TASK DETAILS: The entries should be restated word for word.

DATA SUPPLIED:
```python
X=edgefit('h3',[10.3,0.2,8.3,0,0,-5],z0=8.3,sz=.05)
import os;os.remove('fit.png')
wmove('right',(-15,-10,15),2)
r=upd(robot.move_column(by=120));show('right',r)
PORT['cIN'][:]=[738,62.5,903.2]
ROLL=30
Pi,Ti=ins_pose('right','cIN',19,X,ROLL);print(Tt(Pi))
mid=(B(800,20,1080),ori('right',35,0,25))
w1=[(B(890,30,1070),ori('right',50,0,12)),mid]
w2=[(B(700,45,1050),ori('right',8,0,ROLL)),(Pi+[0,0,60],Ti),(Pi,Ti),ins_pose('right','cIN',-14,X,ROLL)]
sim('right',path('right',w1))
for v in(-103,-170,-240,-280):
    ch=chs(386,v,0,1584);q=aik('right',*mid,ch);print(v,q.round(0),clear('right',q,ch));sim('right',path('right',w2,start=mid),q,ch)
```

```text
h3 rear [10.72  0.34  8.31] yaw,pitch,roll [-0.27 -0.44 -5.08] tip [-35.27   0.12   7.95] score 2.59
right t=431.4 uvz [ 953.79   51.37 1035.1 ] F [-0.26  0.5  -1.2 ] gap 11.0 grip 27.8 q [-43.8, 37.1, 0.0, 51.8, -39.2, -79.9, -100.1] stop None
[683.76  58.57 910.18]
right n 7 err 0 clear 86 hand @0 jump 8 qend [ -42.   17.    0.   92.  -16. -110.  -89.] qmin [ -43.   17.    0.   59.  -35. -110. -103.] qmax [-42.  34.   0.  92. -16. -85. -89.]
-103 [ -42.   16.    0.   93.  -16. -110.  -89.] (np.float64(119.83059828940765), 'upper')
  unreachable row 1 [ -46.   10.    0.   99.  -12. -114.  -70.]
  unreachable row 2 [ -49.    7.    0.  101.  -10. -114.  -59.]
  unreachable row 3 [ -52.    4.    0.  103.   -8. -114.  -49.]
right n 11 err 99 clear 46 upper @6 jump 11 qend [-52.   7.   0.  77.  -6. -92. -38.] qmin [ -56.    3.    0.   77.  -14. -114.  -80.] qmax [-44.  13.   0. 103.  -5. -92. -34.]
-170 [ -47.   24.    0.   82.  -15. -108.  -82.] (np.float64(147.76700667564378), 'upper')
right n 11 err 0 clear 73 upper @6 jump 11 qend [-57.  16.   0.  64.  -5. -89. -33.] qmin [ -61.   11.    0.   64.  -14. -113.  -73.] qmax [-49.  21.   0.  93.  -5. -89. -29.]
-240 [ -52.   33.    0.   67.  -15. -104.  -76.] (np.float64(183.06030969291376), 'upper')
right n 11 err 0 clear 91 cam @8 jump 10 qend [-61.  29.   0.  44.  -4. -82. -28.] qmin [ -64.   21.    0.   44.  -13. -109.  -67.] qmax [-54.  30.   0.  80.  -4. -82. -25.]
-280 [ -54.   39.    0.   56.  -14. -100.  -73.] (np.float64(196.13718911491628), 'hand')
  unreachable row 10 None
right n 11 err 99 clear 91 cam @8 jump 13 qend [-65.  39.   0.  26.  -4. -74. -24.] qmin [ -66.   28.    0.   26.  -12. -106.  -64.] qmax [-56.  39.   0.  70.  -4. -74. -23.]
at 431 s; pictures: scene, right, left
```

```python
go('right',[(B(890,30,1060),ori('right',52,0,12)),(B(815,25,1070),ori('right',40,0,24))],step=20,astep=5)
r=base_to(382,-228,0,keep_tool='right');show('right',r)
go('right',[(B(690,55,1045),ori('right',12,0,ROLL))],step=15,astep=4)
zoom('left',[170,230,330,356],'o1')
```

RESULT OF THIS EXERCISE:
```python
X=edgefit('h3',[10.3,0.2,8.3,0,0,-5],z0=8.3,sz=.05)
import os;os.remove('fit.png')
wmove('right',(-15,-10,15),2)
r=upd(robot.move_column(by=120));show('right',r)
PORT['cIN'][:]=[738,62.5,903.2]
ROLL=30
Pi,Ti=ins_pose('right','cIN',19,X,ROLL);print(Tt(Pi))
mid=(B(800,20,1080),ori('right',35,0,25))
w1=[(B(890,30,1070),ori('right',50,0,12)),mid]
w2=[(B(700,45,1050),ori('right',8,0,ROLL)),(Pi+[0,0,60],Ti),(Pi,Ti),ins_pose('right','cIN',-14,X,ROLL)]
sim('right',path('right',w1))
for v in(-103,-170,-240,-280):
    ch=chs(386,v,0,1584);q=aik('right',*mid,ch);print(v,q.round(0),clear('right',q,ch));sim('right',path('right',w2,start=mid),q,ch)
```

```text
h3 rear [10.72  0.34  8.31] yaw,pitch,roll [-0.27 -0.44 -5.08] tip [-35.27   0.12   7.95] score 2.59
right t=431.4 uvz [ 953.79   51.37 1035.1 ] F [-0.26  0.5  -1.2 ] gap 11.0 grip 27.8 q [-43.8, 37.1, 0.0, 51.8, -39.2, -79.9, -100.1] stop None
[683.76  58.57 910.18]
right n 7 err 0 clear 86 hand @0 jump 8 qend [ -42.   17.    0.   92.  -16. -110.  -89.] qmin [ -43.   17.    0.   59.  -35. -110. -103.] qmax [-42.  34.   0.  92. -16. -85. -89.]
-103 [ -42.   16.    0.   93.  -16. -110.  -89.] (np.float64(119.83059828940765), 'upper')
  unreachable row 1 [ -46.   10.    0.   99.  -12. -114.  -70.]
  unreachable row 2 [ -49.    7.    0.  101.  -10. -114.  -59.]
  unreachable row 3 [ -52.    4.    0.  103.   -8. -114.  -49.]
right n 11 err 99 clear 46 upper @6 jump 11 qend [-52.   7.   0.  77.  -6. -92. -38.] qmin [ -56.    3.    0.   77.  -14. -114.  -80.] qmax [-44.  13.   0. 103.  -5. -92. -34.]
-170 [ -47.   24.    0.   82.  -15. -108.  -82.] (np.float64(147.76700667564378), 'upper')
right n 11 err 0 clear 73 upper @6 jump 11 qend [-57.  16.   0.  64.  -5. -89. -33.] qmin [ -61.   11.    0.   64.  -14. -113.  -73.] qmax [-49.  21.   0.  93.  -5. -89. -29.]
-240 [ -52.   33.    0.   67.  -15. -104.  -76.] (np.float64(183.06030969291376), 'upper')
right n 11 err 0 clear 91 cam @8 jump 10 qend [-61.  29.   0.  44.  -4. -82. -28.] qmin [ -64.   21.    0.   44.  -13. -109.  -67.] qmax [-54.  30.   0.  80.  -4. -82. -25.]
-280 [ -54.   39.    0.   56.  -14. -100.  -73.] (np.float64(196.13718911491628), 'hand')
  unreachable row 10 None
right n 11 err 99 clear 91 cam @8 jump 13 qend [-65.  39.   0.  26.  -4. -74. -24.] qmin [ -66.   28.    0.   26.  -12. -106.  -64.] qmax [-56.  39.   0.  70.  -4. -74. -23.]
at 431 s; pictures: scene, right, left
```

```python
go('right',[(B(890,30,1060),ori('right',52,0,12)),(B(815,25,1070),ori('right',40,0,24))],step=20,astep=5)
r=base_to(382,-228,0,keep_tool='right');show('right',r)
go('right',[(B(690,55,1045),ori('right',12,0,ROLL))],step=15,astep=4)
zoom('left',[170,230,330,356],'o1')
```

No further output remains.